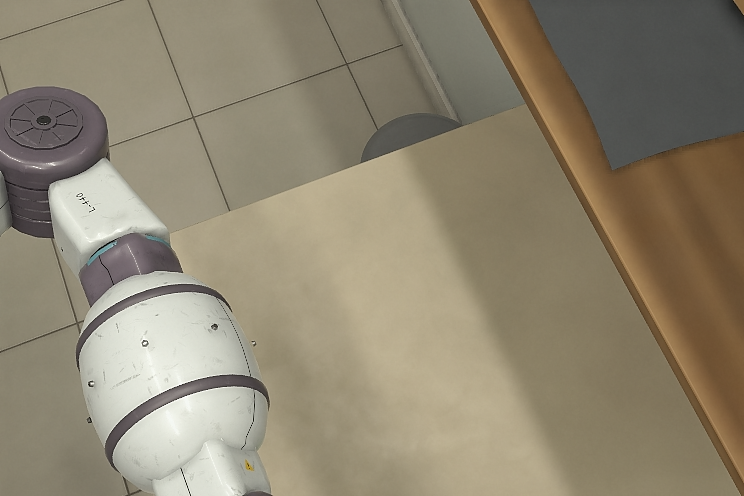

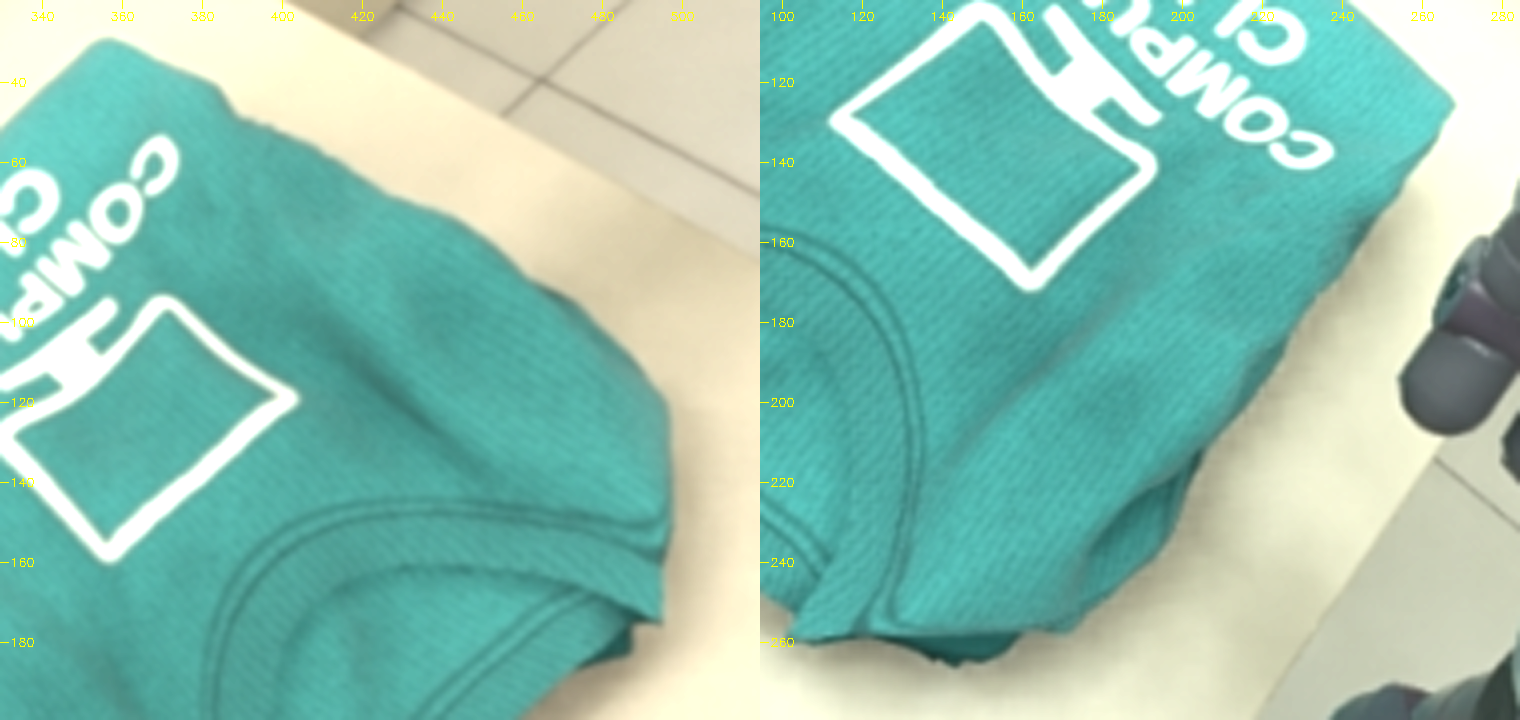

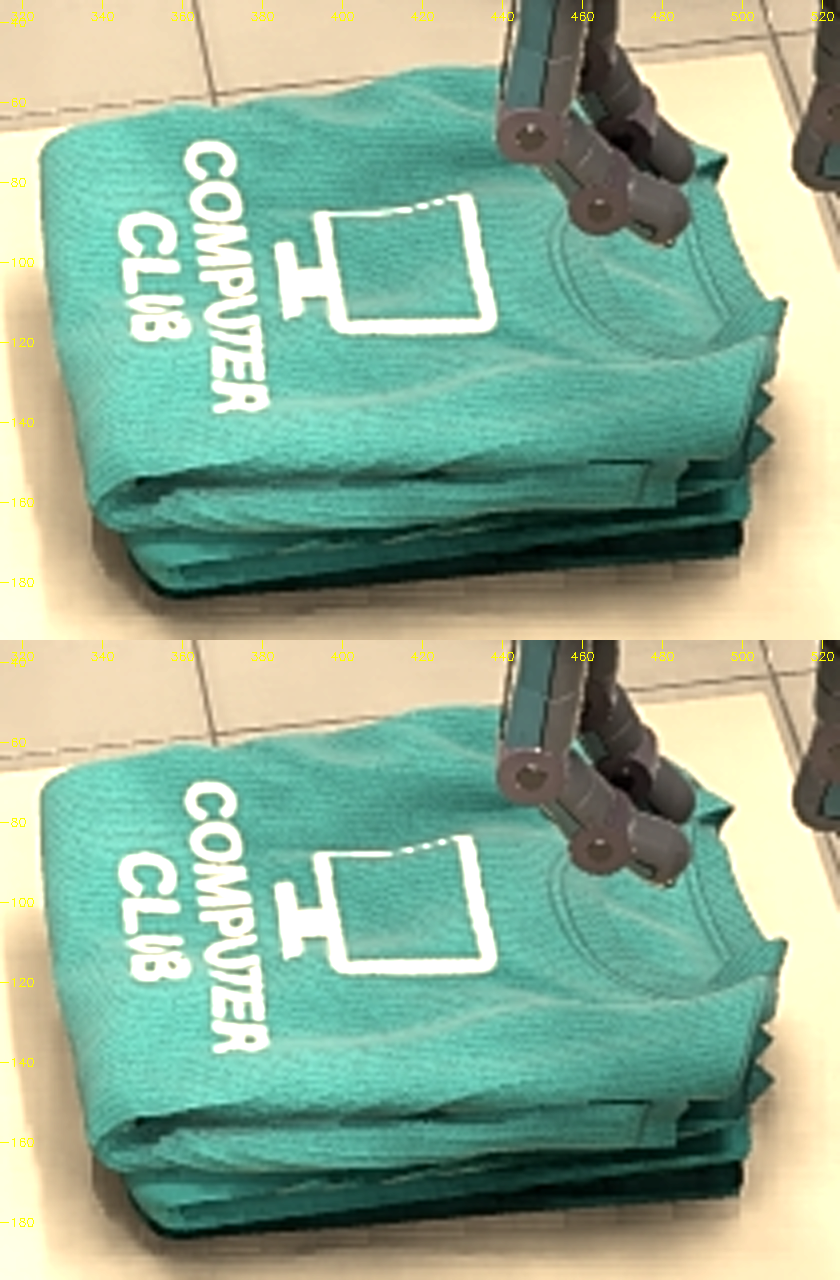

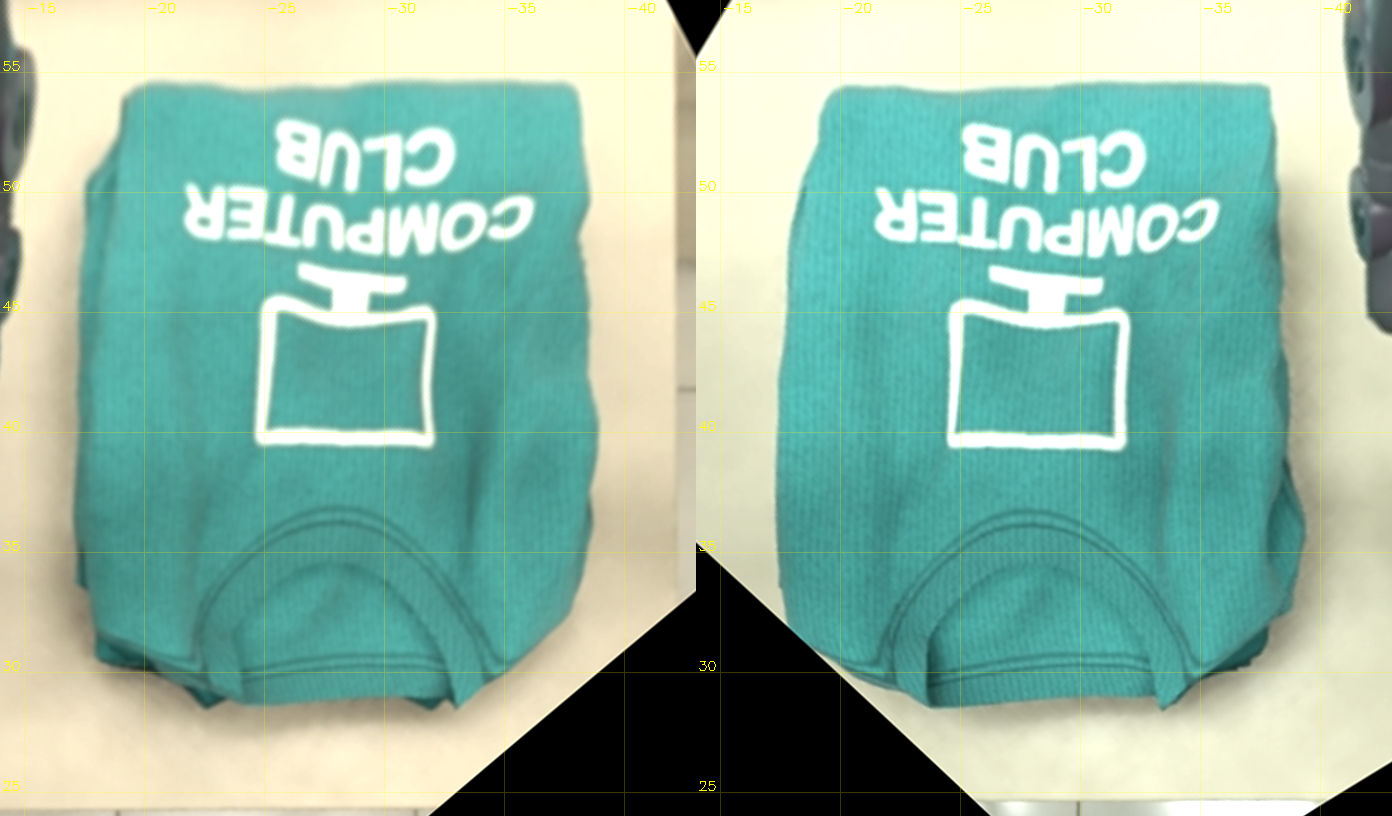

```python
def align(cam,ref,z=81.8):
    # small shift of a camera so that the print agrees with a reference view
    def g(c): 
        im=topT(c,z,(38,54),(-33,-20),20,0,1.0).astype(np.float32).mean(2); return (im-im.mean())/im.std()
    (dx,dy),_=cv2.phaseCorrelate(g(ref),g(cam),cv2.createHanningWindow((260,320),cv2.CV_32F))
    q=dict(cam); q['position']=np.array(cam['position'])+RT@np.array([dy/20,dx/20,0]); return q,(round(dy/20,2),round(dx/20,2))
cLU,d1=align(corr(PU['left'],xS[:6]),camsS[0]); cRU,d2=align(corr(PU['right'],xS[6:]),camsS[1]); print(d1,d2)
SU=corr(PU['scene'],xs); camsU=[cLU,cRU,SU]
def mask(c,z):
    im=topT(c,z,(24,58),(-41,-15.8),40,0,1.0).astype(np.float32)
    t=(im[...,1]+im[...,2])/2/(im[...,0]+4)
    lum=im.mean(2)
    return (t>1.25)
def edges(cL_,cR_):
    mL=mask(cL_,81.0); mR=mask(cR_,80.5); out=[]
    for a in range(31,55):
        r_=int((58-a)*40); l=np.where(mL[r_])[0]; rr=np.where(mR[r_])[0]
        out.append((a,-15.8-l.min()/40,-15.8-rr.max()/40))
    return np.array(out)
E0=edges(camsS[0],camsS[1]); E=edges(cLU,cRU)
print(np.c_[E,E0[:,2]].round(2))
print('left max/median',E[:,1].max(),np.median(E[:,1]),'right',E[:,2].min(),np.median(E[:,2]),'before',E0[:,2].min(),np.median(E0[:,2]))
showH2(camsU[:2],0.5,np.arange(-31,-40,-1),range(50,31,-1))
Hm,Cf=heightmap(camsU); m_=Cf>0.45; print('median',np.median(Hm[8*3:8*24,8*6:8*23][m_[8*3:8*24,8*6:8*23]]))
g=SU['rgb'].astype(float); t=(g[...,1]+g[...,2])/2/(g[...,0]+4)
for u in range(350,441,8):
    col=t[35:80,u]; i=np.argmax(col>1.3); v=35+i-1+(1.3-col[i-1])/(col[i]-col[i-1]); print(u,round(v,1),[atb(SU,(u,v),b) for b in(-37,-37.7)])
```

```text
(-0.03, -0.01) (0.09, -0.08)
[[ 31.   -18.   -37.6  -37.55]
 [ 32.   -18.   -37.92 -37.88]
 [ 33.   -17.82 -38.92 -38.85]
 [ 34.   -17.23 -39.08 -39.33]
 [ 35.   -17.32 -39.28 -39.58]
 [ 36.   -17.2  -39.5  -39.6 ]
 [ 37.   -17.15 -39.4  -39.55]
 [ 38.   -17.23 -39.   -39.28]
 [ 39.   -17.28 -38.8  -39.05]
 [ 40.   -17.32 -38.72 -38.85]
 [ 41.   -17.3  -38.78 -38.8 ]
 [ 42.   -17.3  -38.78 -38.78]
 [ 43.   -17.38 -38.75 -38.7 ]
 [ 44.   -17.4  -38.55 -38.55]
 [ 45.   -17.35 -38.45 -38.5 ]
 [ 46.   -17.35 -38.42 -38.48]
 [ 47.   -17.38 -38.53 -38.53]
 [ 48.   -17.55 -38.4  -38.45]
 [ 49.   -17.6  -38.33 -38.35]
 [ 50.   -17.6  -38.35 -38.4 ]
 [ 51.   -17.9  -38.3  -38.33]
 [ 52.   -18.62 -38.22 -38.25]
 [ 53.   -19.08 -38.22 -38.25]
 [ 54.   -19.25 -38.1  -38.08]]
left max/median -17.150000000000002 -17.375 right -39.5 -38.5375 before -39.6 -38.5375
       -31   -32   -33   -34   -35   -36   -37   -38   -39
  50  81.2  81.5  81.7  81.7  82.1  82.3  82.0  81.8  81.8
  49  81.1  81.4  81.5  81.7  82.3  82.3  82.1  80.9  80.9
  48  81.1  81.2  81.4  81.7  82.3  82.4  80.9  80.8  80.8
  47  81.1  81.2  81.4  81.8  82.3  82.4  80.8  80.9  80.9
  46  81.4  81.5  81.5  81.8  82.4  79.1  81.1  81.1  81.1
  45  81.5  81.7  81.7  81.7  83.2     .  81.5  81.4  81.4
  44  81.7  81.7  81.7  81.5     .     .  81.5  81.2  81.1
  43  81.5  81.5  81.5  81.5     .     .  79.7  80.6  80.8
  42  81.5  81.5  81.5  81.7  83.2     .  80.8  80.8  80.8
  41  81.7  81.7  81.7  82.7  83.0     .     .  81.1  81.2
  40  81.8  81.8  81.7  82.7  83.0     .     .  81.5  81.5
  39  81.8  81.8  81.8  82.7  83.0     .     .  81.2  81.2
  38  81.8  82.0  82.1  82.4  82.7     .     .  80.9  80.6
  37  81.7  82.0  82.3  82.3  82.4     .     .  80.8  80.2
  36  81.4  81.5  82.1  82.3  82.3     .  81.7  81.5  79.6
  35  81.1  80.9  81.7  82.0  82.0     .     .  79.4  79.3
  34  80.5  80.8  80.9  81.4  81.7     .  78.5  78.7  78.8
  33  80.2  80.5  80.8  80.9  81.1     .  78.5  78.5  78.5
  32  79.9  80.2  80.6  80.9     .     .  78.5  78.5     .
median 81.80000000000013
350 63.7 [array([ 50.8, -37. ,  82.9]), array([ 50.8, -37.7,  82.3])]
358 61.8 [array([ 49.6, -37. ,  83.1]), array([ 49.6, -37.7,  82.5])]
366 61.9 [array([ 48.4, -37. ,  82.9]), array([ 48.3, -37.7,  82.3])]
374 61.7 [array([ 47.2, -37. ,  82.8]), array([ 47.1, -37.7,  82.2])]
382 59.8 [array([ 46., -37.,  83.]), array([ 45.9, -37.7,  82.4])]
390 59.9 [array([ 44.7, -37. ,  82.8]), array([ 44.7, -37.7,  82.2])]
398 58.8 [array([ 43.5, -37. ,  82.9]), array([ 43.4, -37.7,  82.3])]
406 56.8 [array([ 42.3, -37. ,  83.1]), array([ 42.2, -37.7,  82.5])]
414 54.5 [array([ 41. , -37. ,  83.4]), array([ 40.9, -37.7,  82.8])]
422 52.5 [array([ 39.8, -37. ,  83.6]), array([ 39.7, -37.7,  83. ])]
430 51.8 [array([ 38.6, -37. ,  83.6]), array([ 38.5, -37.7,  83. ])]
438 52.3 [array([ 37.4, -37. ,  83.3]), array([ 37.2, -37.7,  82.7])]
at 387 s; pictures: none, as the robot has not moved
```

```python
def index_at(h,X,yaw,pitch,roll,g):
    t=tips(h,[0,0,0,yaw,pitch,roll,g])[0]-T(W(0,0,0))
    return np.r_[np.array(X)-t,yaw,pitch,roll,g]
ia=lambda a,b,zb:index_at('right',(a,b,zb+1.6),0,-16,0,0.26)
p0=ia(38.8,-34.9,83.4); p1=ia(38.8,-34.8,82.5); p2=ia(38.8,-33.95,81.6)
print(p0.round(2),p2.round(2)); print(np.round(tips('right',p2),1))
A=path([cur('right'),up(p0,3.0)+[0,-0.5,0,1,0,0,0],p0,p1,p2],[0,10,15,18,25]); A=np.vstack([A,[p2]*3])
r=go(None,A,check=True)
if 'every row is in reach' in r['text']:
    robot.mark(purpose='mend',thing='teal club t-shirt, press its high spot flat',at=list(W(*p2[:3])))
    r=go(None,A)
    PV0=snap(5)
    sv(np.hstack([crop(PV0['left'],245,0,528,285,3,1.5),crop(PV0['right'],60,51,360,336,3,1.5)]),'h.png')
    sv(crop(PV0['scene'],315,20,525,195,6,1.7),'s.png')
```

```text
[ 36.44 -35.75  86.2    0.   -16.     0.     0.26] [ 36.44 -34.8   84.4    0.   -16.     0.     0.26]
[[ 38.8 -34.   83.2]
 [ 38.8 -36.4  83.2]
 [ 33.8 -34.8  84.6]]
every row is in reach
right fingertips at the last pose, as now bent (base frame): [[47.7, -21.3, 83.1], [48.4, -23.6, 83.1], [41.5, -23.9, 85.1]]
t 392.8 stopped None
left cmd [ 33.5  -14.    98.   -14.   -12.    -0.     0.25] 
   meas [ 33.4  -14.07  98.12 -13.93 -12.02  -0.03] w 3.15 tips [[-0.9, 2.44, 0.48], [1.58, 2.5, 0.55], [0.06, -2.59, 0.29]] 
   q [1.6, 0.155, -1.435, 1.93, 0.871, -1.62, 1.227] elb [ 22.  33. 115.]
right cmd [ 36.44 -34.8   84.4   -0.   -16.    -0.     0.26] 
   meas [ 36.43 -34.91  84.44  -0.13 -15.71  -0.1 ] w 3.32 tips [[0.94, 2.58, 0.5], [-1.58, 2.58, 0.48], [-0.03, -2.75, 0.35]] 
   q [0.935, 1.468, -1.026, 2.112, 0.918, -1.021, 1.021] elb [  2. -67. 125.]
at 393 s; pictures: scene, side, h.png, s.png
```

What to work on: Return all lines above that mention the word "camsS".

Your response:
cLU,d1=align(corr(PU['left'],xS[:6]),camsS[0]); cRU,d2=align(corr(PU['right'],xS[6:]),camsS[1]); print(d1,d2)
E0=edges(camsS[0],camsS[1]); E=edges(cLU,cRU)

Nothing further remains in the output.